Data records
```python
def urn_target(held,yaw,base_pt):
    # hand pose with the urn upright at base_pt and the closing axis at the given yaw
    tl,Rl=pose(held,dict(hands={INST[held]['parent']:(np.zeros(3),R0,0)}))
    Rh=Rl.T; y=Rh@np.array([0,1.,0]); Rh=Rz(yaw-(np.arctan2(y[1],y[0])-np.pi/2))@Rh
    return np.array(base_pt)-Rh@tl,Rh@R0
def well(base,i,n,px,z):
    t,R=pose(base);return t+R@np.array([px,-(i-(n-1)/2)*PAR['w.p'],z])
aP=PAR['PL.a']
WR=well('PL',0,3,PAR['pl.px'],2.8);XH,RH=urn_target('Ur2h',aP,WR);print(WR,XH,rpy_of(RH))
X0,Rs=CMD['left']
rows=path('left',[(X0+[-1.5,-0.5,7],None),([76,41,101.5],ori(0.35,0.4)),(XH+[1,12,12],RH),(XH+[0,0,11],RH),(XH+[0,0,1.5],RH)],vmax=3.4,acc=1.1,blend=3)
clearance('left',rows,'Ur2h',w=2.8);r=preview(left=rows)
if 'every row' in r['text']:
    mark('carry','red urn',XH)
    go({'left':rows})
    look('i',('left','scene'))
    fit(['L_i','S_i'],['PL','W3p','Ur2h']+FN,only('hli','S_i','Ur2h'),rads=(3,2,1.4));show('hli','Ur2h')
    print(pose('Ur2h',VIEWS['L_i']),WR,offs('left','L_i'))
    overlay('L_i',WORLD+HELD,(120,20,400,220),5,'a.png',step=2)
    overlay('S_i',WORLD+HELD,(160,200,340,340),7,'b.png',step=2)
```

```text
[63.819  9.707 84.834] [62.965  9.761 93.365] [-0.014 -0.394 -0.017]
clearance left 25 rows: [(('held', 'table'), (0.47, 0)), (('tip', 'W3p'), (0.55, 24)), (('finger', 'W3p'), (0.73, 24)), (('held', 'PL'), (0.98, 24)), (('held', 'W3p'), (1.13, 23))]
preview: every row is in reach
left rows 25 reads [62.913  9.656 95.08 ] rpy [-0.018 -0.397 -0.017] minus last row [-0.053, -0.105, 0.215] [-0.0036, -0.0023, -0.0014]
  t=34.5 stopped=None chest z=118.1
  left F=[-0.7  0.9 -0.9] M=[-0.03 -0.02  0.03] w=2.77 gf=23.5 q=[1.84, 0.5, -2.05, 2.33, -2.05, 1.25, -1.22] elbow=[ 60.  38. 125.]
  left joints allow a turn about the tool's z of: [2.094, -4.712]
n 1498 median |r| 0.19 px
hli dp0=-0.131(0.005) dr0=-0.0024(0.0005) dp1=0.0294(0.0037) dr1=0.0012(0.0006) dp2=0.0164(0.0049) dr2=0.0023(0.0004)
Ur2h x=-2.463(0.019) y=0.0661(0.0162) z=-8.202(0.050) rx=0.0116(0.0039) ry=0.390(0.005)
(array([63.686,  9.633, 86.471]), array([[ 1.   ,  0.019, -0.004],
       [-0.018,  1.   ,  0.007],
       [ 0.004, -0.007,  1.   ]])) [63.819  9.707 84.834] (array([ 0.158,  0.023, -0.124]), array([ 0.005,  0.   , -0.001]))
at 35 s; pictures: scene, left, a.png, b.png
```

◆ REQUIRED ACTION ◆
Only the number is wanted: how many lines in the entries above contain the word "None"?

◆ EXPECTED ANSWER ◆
2